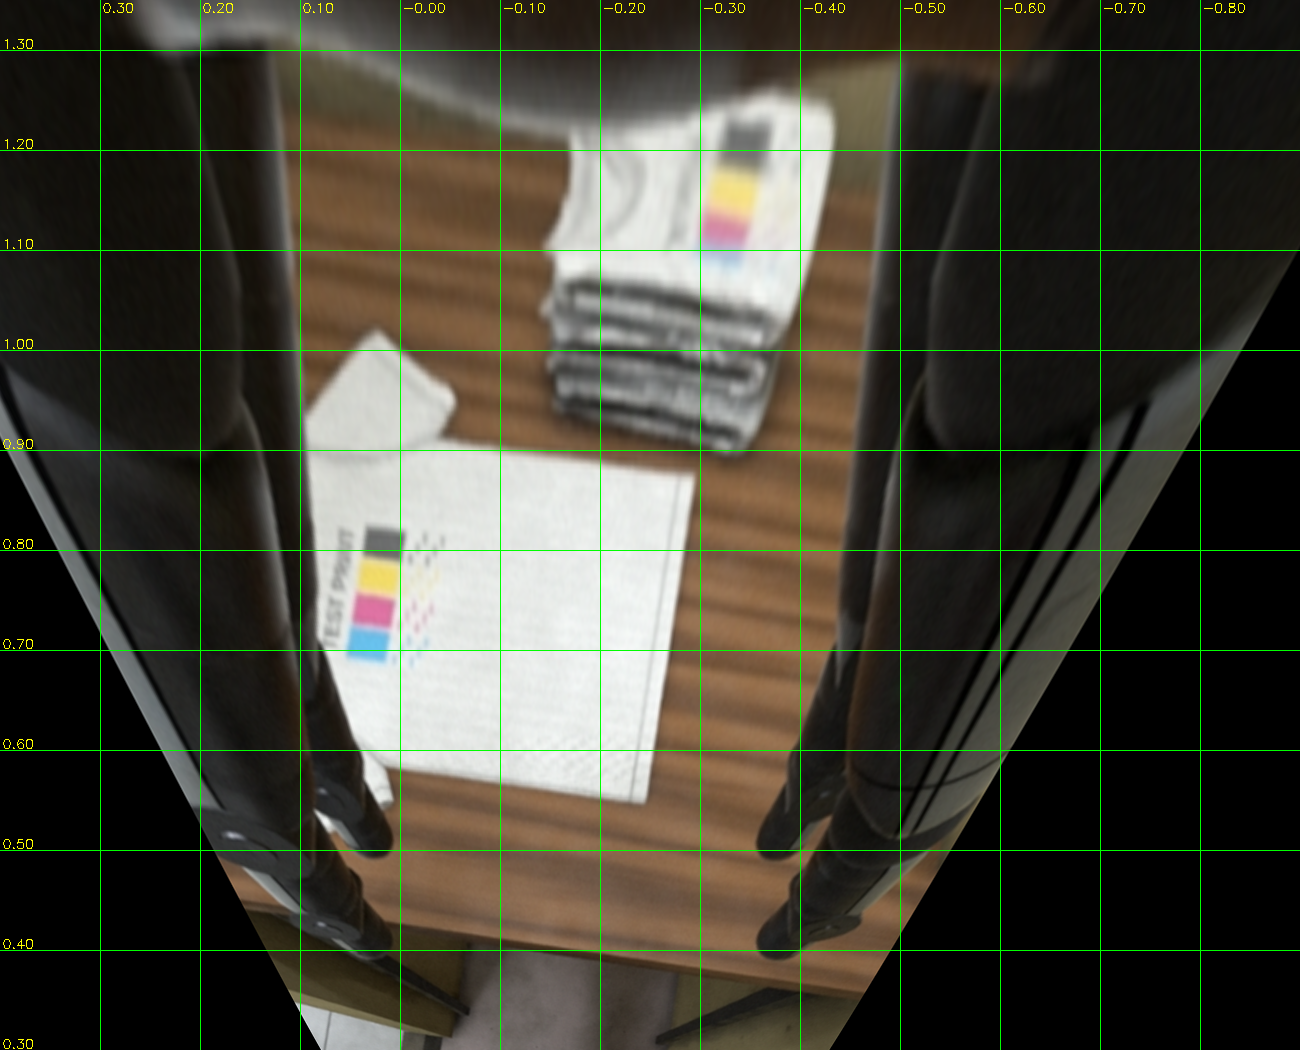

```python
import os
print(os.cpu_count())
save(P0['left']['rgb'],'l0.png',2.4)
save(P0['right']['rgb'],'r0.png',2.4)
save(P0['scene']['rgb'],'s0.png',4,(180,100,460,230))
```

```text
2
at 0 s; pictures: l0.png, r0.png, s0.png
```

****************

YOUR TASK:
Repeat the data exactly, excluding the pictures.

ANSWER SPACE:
```python
import os
print(os.cpu_count())
save(P0['left']['rgb'],'l0.png',2.4)
save(P0['right']['rgb'],'r0.png',2.4)
save(P0['scene']['rgb'],'s0.png',4,(180,100,460,230))
```

```text
2
at 0 s; pictures: l0.png, r0.png, s0.png
```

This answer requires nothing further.